Segundo ela, a questão “é simples de se resolver”, bastando que Gaspar se disponha a realizar o exame. “Caso ele não seja o pai biológico, pedirei desculpas em público pelo constrangimento causado”, escreveu.
Discussão e tumulto marcam sessão da CPI
As acusações ocorreram durante a leitura do relatório final da CPI por Gaspar, relator da comissão. A confusão começou após ele resgatar uma declaração do ministro aposentado do Supremo Tribunal Federal (STF) Luís Roberto Barroso com críticas ao ministro Gilmar Mendes.
Gaspar leu um discurso de Barroso, em que afirmou que Gilmar era uma “mistura de mal com o atraso e pitadas de psicopatia”. Lindbergh pediu que ele focasse na leitura do parecer.
“Isso é um relatório ou um circo?”, questionou o petista. “Deputado Lindinho, não estamos falando de Odebrecht”, disse Gaspar. “Seu estuprador”, respondeu Lindbergh. “Cale a sua boca, bandido”, treplicou o relator.
A acusação provocou tumulto na sessão, que foi interrompida para que o relator pudesse se defender. Na sequência, Lindbergh e Soraya enviaram à Polícia Federal pedido de investigação contra Gaspar, que afirma que o caso envolve um primo, e não ele, em datas diferentes das mencionadas e sem ocorrência de estupro.
O que dizem os acusadores
Lindbergh e Soraya acusam Gaspar de ter estuprado, oito anos atrás, uma adolescente de 13 anos, que teria engravidado. A vítima hoje teria 21 anos e a criança, 8.
Também alegam que a avó da criança foi registrada como mãe, uma vez que a adolescente era nova demais para assumir o bebê. Os parlamentares dizem que isso “reforça a necessidade de pronta verificação documental e biológica dos fatos”.
Eles dizem ter encaminhado à PF prints de conversas e “informações complementares” mostrando que um intermediador de Gaspar teria tentado comprar o silêncio da vítima.
Esse intermediador teria feito um pagamento de R$ 70 mil à mulher, e outros R$ 400 mil estariam sendo negociados, “sempre com a finalidade de assegurar silêncio, impedir a comunicação do crime e garantir impunidade”.
Lindbergh e Soraya pedem à PF o recebimento da notícia-crime, com atuação sob sigilo para proteção da vítima, da criança e das testemunhas; a preservação das provas entregues; e a identificação da pessoa apontada como intermediária de Gaspar.
Também pedem a apuração sobre os pagamentos, que somariam R$ 470 mil; a oitiva reservada das pessoas envolvidas; a inclusão da vítima e das testemunhas no Programa de Proteção a Vítimas e Testemunhas Ameaçadas; e a investigação do possível crime de estupro de vulnerável e fraude processual.
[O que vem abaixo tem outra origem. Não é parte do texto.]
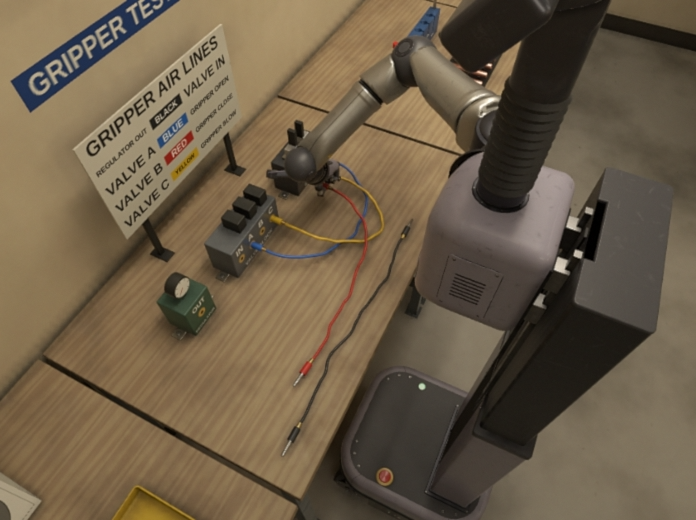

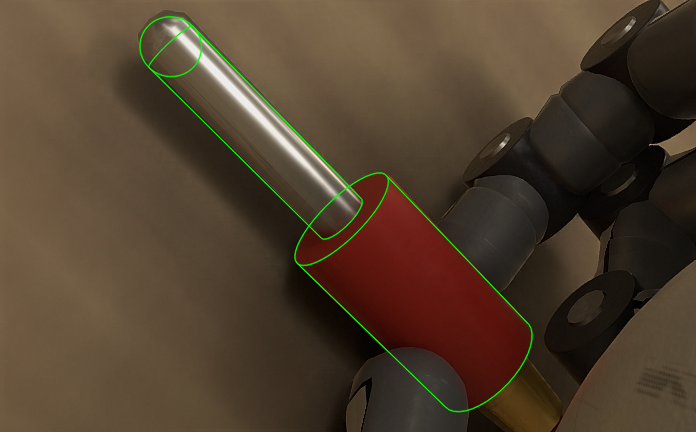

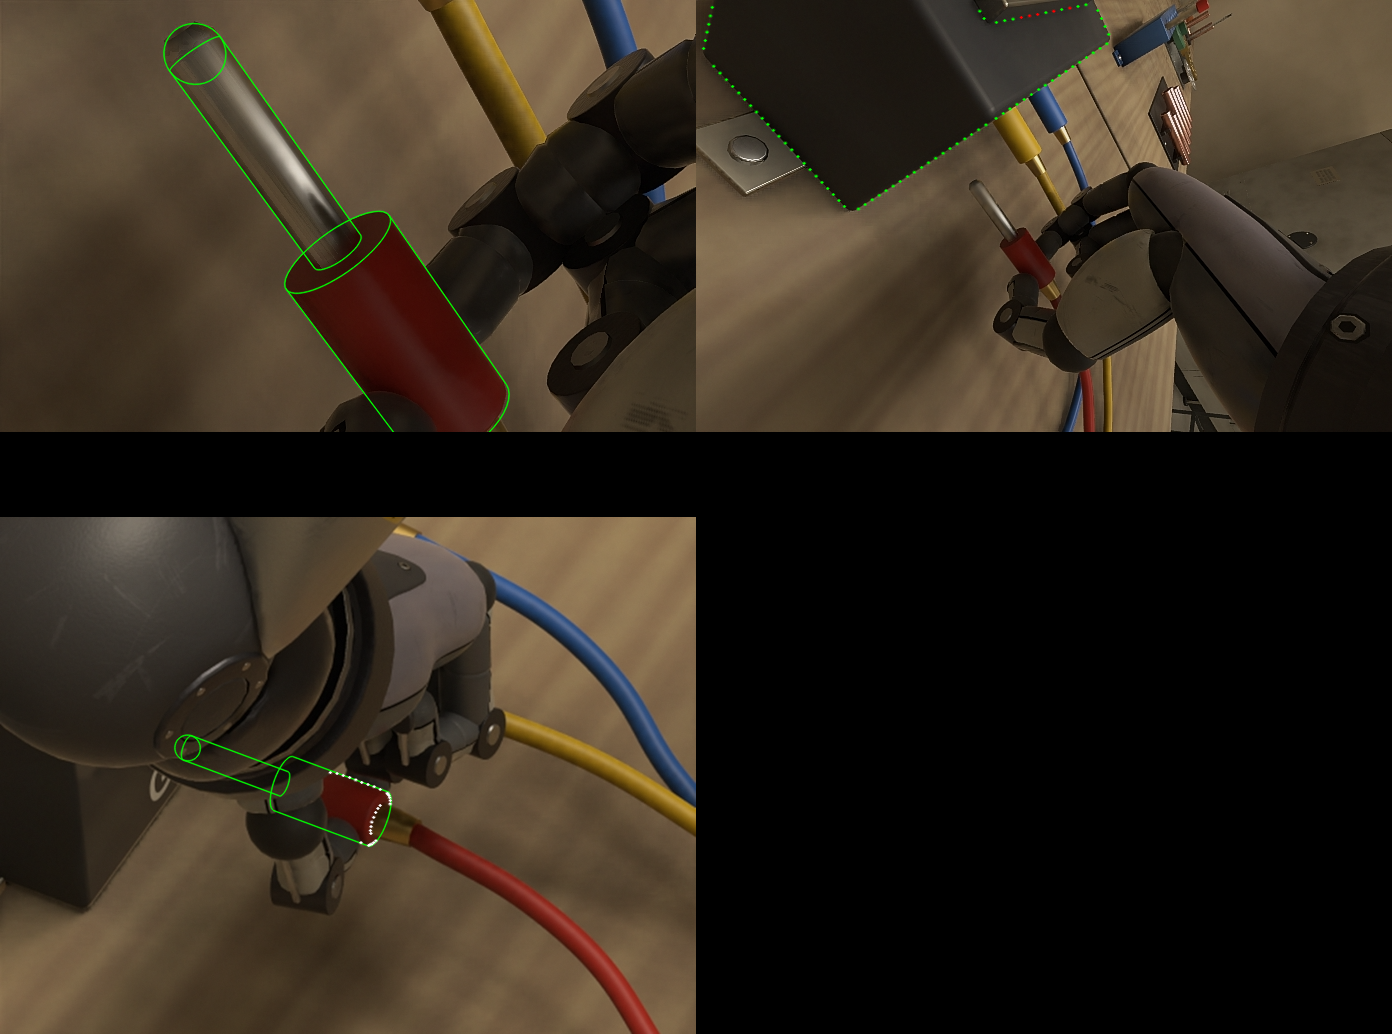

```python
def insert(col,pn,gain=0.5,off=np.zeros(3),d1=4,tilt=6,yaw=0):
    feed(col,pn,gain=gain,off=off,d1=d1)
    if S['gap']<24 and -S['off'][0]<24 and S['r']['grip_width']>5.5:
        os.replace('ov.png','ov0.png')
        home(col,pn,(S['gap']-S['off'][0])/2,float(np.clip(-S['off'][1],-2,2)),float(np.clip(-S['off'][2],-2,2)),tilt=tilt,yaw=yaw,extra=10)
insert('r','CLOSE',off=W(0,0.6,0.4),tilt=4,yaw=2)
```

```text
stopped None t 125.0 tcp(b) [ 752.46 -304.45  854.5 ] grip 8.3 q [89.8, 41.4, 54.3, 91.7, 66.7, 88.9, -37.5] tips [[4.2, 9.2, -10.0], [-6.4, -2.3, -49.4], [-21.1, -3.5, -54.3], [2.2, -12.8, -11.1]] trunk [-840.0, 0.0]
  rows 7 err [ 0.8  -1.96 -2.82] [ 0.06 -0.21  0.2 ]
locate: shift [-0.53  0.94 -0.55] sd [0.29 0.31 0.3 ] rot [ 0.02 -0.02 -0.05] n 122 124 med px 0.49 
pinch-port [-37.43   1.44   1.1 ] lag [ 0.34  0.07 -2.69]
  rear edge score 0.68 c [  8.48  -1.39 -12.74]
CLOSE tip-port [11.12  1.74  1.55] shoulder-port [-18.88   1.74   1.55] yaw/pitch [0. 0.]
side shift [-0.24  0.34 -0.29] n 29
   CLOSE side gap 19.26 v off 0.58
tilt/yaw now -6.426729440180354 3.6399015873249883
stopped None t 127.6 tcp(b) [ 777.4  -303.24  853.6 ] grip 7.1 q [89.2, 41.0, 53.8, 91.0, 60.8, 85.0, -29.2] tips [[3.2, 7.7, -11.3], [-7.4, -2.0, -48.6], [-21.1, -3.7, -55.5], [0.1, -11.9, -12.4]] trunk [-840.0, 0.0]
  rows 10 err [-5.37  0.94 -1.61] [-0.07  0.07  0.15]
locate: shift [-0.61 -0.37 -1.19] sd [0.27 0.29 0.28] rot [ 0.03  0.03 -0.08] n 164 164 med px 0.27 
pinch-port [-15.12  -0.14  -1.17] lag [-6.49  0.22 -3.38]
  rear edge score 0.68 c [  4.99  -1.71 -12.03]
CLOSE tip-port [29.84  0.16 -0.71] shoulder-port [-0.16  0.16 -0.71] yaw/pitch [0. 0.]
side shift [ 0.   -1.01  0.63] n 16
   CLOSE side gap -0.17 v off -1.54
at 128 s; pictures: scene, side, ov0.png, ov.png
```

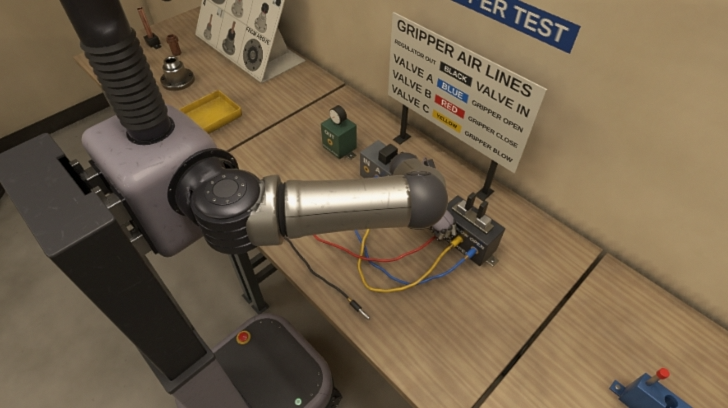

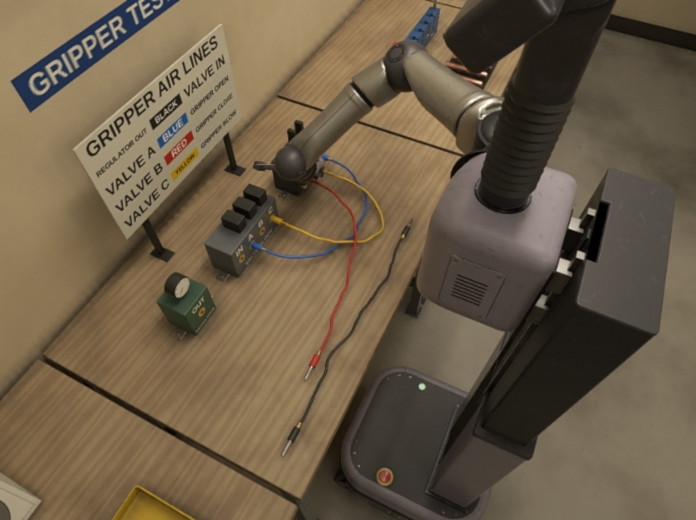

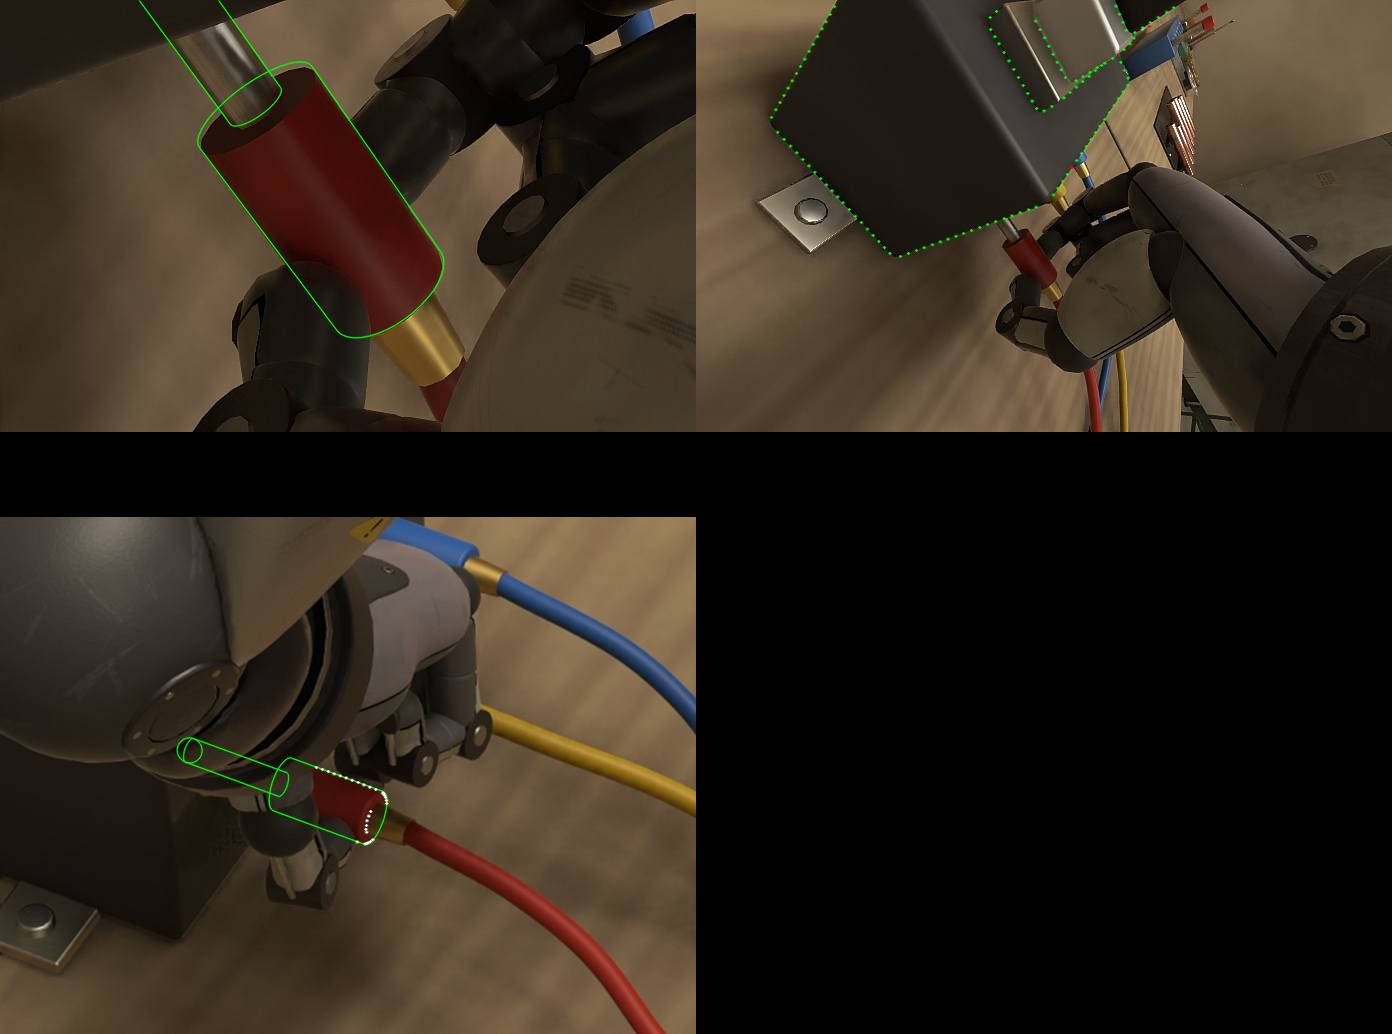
Consultados, os parlamentares dizem que todas as supostas provas foram encaminhadas à PF. Segundo eles, essas evidências estão sob sigilo, e nenhuma delas foi apresentada ao Estadão.
O que diz o acusado
Gaspar alega que a história, na verdade, refere-se a um caso tido pelo seu primo, Maurício César Brêda Filho, que teria mantido relacionamento sexual com uma mulher de 21 anos em Alagoas quando ele ainda era menor de idade.
Essa mulher teria engravidado e, sem comunicar nada à família, se mudado para o Rio de Janeiro. A criança teria sido batizada de Lourilene Pereira da Silva.
No Rio, a mãe de Lourilene se casou e constituiu uma família. Anos depois, quando a filha tinha 15 anos, a mãe teria revelado a ela a história sobre o pai biológico. Em 2012, Lourilene teria decidido procurá-lo, segundo ela relata num vídeo de sua autoria enviado ao Estadão.
A equipe de Gaspar enviou ao Estadão um exame de DNA realizado em novembro de 2014, em que teria sido confirmada a paternidade de Maurício. O deputado pretende prestar queixa na Superintendência da Polícia Federal em Brasília e na Comissão de Ética da Câmara contra Lindbergh e Soraya na segunda-feira (30).